I keep imagining how we would view this event if it was happening in, say, Canada. “After using rubber bullets and tear gas on a peaceful crowd protesting racism and injustice, Prime Minister Justin Trudeau, clutching a Bible in front of a church he does not attend, said he would mobilize the military against his countrymen. This followed days of brutal police activity against unarmed civilians, including children and members of the press.” Picture the headlines if Canadian military helicopters were swooping low to intimidate citizens in Toronto. We would be horrified as a nation, and rightly so.

The reports coming out of D.C. after the violence towards protesters there, and Trump’s awful declaration/awkward Bible-holding, set me on the sort of edge I haven’t experienced before—and I was in New York City during 9/11. America is unraveling at the seams in real-time, because of the actions of its so-called authorities, who are acting like authoritarians. But reading the more detailed accounts today moved me past “on edge” to “physically ill.” I can’t believe that this happened in our nation without universal, across-the-board condemnation, followed by Trump’s demanded resignation.

A Washington Post article titled “Inside the push to tear-gas protesters for a photo op” explains how this watershed moment in the ocean-sized swamp of Trump’s term came to be. The president, glutted on a diet of cable news and having a fit over the coverage of how he’d been in a bunker over the weekend, was eager to make a grandiose show that nation’s capital was “under control.” Only a clear path for his strongman walk wasn’t present, because peaceful protesters were gathered in Lafayette Square. News has now broken that the protesters were removed at the personal order of Attorney General William Barr, Trump’s #1 enabler.

And so — shortly before the president addressed the nation from the Rose Garden at 6:43 p.m.
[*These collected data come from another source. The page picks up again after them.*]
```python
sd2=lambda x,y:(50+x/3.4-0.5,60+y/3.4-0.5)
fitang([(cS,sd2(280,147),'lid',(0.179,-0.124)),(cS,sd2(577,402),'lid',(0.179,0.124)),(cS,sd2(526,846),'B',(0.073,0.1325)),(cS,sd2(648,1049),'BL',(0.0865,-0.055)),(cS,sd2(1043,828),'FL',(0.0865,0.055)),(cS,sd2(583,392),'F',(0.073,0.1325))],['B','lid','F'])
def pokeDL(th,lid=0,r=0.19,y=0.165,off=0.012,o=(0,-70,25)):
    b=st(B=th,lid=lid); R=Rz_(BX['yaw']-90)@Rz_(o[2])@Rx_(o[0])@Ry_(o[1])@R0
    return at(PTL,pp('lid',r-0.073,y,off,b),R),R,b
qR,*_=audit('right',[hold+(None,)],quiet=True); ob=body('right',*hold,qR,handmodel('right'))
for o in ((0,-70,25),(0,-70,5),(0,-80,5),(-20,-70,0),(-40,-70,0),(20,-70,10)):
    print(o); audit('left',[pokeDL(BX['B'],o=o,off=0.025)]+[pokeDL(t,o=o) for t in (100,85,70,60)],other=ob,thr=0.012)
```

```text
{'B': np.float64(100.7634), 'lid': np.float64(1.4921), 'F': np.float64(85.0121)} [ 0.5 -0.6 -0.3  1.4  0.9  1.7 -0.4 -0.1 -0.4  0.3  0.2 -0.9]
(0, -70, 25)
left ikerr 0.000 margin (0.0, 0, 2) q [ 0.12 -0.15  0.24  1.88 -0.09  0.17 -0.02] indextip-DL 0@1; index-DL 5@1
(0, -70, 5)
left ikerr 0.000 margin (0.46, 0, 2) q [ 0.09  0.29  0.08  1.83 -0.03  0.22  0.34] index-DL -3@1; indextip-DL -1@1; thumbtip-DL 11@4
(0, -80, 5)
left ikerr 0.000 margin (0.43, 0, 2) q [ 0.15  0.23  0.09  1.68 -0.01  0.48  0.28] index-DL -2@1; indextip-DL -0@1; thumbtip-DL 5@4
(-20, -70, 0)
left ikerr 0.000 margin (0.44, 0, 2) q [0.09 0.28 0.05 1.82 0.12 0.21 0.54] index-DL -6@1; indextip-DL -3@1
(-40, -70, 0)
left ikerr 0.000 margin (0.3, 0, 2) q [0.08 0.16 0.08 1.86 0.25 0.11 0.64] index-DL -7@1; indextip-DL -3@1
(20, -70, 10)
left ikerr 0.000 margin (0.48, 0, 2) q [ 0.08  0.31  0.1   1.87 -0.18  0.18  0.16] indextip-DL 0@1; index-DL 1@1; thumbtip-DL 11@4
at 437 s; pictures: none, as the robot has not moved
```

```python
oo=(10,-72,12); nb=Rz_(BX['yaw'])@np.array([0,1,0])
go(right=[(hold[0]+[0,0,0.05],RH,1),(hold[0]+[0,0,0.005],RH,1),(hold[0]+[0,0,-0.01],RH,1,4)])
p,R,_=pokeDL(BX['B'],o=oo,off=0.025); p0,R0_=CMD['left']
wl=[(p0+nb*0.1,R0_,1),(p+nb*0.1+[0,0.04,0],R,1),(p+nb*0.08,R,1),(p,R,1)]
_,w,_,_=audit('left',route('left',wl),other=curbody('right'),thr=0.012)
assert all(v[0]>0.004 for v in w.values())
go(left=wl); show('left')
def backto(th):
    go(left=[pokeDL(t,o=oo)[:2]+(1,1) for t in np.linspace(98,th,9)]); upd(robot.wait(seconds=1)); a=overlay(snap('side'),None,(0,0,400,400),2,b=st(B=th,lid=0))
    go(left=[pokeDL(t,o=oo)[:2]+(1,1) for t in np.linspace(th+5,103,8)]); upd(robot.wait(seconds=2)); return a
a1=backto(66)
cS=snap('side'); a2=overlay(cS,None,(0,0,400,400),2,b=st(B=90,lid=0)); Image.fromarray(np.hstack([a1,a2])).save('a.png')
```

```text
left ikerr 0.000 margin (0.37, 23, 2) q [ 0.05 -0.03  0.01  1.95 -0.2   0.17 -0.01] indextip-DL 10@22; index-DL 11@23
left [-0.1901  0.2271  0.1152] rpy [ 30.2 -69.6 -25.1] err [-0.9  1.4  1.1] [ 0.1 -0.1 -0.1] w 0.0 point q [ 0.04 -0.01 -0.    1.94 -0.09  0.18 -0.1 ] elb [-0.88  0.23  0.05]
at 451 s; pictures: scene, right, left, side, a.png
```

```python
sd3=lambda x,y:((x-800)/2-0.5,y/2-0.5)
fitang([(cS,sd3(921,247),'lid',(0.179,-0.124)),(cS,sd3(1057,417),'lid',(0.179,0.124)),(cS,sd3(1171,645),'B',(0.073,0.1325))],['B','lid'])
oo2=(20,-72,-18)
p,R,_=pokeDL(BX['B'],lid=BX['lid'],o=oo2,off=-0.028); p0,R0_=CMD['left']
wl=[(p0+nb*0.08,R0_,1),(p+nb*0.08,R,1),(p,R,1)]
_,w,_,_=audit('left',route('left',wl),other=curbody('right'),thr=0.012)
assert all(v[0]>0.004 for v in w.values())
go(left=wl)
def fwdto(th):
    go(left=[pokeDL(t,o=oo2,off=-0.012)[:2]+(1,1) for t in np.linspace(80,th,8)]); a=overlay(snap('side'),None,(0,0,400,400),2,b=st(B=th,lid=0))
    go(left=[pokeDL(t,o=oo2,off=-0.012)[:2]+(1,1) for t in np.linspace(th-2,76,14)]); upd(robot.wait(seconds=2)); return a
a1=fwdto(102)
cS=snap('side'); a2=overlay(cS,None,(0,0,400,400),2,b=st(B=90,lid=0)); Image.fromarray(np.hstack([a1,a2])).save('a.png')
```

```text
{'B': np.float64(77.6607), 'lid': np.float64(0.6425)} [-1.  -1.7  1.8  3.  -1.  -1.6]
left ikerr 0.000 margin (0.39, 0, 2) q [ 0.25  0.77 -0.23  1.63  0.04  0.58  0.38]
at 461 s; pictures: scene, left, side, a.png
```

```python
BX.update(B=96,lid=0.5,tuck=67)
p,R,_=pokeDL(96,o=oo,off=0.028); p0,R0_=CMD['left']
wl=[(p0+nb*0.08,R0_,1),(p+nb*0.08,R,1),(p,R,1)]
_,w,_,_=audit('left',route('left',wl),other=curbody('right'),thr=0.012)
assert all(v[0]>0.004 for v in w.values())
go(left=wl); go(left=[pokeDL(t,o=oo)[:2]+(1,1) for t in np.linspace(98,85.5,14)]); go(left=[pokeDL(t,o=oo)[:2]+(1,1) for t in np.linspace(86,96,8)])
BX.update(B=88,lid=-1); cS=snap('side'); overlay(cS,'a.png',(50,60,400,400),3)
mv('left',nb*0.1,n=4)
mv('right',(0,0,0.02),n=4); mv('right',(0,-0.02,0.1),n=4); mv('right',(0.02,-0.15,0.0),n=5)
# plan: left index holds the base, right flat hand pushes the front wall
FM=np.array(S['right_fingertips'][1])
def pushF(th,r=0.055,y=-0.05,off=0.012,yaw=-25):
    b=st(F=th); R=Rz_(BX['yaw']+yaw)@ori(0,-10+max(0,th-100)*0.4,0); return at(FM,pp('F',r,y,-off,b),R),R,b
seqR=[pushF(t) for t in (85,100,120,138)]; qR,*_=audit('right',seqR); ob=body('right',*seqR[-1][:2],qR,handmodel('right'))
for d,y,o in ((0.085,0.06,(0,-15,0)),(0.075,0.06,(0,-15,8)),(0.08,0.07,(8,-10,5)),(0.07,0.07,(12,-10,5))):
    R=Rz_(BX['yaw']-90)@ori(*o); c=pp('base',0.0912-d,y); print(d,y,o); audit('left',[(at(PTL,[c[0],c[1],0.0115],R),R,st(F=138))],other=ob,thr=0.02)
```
Monday and roughly a half-hour before the District’s 7 p.m. curfew went into effect — authorities fired flash-bang shells, gas and rubber bullets into the crowd, clearing a path for Trump to visit the church immediately after his remarks.

Flash-bang shells, gas, and rubber bullets deployed at Americans and other observers (like this Australian news team that was assaulted live on the air). Because the president wanted his picture taken.

“It was just to win the news cycle,” one Trump adviser said.

But read on and the situation becomes even more disturbing and outrage-inducing to even picture, let alone endure.

Though members of the National Guard — wielding shields that said “Military Police” — were lined up behind barricades, along with Secret Service and other law enforcement officers, the protesters remained peaceful. Several played music, and one painted on an easel.

But shortly thereafter, Attorney General William P. Barr visited the scene, and, about 6:30 p.m., the National Guard moved just yards from the protesters, prompting some screams. Some protesters threw water bottles, but many simply stood with their arms raised.

Then, the chaos began.

Members of the National Guard knelt briefly to put on gas masks, before suddenly charging eastward down H street, pushing protesters down toward 17th Street. Authorities shoved protesters down with their shields, fired rubber bullets directly at them, released tear gas and set off flash-bang shells in the middle of the crowd.

Protesters began running, many still with their hands up, shouting, “Don’t shoot.” Others were vomiting, coughing and crying.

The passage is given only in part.